Adopting SKILL.md replaces only the default-text layer of prompt resolution; it removes nothing.
  • Storage + routing → prompts/*.yaml migrate to skills/<name>/SKILL.md. Skills gain a description (the architect’s routing menu) and a home for bundled scripts — a superset of what flat YAML keys offered.
  • Runtime override + versioning → unchanged. The prompt manager still resolves override-surface → on-disk default; the override surface still wins. The skill body is just the default it falls back to.
  • Tracing / observability → unchanged and orthogonal. Tracing hooks the dispatch layer (every LLM call), not prompt storage. Zero impact.
Mechanically: the prompt manager gains a skill loader alongside its YAML loader; the resolution chain is untouched. A SKILL.md’s frontmatter declares the prompt keys it provides; the resolver reads them exactly as before.

Build-vs-borrow stance

Content is the one moat department; almost every other is borrow-heavy.
DepartmentStance
ContentBuild the moat — voice DNA, adversarial QA, publish gate.
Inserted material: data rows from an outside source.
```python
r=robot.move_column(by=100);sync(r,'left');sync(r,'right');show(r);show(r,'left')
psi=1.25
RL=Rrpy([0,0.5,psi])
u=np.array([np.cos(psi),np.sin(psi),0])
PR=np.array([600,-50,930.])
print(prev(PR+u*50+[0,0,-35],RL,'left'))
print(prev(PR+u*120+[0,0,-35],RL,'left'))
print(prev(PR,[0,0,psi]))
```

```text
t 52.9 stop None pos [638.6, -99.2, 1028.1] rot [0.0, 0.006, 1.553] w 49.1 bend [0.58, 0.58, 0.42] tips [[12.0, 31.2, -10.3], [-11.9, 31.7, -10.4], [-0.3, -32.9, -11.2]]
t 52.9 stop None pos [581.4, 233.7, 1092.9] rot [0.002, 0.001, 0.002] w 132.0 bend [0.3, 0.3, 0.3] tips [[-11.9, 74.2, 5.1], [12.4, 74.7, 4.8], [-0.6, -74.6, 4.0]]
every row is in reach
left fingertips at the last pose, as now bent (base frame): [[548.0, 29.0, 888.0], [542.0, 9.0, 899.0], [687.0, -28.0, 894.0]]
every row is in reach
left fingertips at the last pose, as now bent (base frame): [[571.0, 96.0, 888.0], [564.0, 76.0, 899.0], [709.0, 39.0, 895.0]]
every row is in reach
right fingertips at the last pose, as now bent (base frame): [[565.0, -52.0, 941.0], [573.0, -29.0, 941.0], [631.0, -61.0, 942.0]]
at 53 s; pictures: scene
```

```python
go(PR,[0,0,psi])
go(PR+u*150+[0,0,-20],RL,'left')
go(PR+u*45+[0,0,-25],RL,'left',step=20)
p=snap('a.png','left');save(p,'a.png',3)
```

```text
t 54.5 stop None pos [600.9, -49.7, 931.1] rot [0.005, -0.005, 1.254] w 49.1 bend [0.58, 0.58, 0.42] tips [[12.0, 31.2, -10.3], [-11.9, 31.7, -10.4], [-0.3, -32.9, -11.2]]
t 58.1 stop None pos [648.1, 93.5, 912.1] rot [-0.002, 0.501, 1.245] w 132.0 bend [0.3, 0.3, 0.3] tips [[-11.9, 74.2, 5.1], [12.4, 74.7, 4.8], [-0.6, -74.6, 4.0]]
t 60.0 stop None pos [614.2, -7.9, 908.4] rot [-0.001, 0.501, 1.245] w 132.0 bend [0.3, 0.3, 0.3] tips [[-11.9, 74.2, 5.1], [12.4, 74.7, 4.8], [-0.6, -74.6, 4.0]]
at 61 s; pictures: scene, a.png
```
Graduated.
Customer supportBorrow — triage / reply-drafting / helpdesk skills exist widely
FinanceBorrow — bookkeeping / reconciliation / reporting skills exist
DevOpsBorrow — deploy / monitor / incident / self-healing doctor skills exist
Compliance / legalBorrow — contract-review / policy-QA / PII-scan skills exist
So the design target is a contract good enough that most departments are configuration (skill assembly), not code — and self-authorable once the relevant autonomy dial is earned. Commodity to adopt rather than build: the agentskills.io SKILL.md format; a self-healing doctor; an energy/cost eval harness; skill importers; and specific permissive skills (web research, scrape, summarize, structured extraction, TTS) from the open ecosystems. Vet each borrowed skill’s license.

Seams to preserve in all new work

Every change from here should keep these intact, because they are what make the endgame reachable incrementally:
  1. Skill format — new procedures land as SKILL.md, not inline prompts.
  2. Module manifest — new departments declare capabilities + skills; custom code is a later, earned fill-in.
  3. OperatorScope — data access goes through the scope, even with one operator.
  4. Autonomy as an app_setting — anything the system might one day do on its own is gated by a runtime-tunable trust level + track-record telemetry + reversible rails, never a hard-coded if.
  5. CLI/MCP first — operator actions are CLI verbs with MCP parity, so both a human and the architect can drive them.
A stable contract on these five is the precondition for the system to develop itself — that is the actual deliverable, more than any single feature.